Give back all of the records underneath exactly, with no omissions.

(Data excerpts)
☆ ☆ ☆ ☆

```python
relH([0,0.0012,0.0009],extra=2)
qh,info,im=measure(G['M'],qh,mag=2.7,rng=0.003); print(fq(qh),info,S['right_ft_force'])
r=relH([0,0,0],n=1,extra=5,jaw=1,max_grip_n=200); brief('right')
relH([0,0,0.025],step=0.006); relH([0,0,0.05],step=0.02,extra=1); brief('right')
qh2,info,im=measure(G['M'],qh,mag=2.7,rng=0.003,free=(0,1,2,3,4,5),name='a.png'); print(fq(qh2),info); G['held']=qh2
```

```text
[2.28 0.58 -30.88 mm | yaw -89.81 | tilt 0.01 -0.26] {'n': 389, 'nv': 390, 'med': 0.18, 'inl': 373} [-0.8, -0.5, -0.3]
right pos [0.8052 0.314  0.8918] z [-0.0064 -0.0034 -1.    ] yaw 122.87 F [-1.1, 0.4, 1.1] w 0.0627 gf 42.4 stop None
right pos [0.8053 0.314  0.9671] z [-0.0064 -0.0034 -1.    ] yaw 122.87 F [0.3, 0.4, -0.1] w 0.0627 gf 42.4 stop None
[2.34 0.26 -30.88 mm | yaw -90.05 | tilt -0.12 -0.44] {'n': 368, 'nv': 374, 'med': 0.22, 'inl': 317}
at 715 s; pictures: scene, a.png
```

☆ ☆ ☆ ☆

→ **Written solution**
```python
relH([0,0.0012,0.0009],extra=2)
qh,info,im=measure(G['M'],qh,mag=2.7,rng=0.003); print(fq(qh),info,S['right_ft_force'])
r=relH([0,0,0],n=1,extra=5,jaw=1,max_grip_n=200); brief('right')
relH([0,0,0.025],step=0.006); relH([0,0,0.05],step=0.02,extra=1); brief('right')
qh2,info,im=measure(G['M'],qh,mag=2.7,rng=0.003,free=(0,1,2,3,4,5),name='a.png'); print(fq(qh2),info); G['held']=qh2
```

```text
[2.28 0.58 -30.88 mm | yaw -89.81 | tilt 0.01 -0.26] {'n': 389, 'nv': 390, 'med': 0.18, 'inl': 373} [-0.8, -0.5, -0.3]
right pos [0.8052 0.314  0.8918] z [-0.0064 -0.0034 -1.    ] yaw 122.87 F [-1.1, 0.4, 1.1] w 0.0627 gf 42.4 stop None
right pos [0.8053 0.314  0.9671] z [-0.0064 -0.0034 -1.    ] yaw 122.87 F [0.3, 0.4, -0.1] w 0.0627 gf 42.4 stop None
[2.34 0.26 -30.88 mm | yaw -90.05 | tilt -0.12 -0.44] {'n': 368, 'nv': 374, 'med': 0.22, 'inl': 317}
at 715 s; pictures: scene, a.png
```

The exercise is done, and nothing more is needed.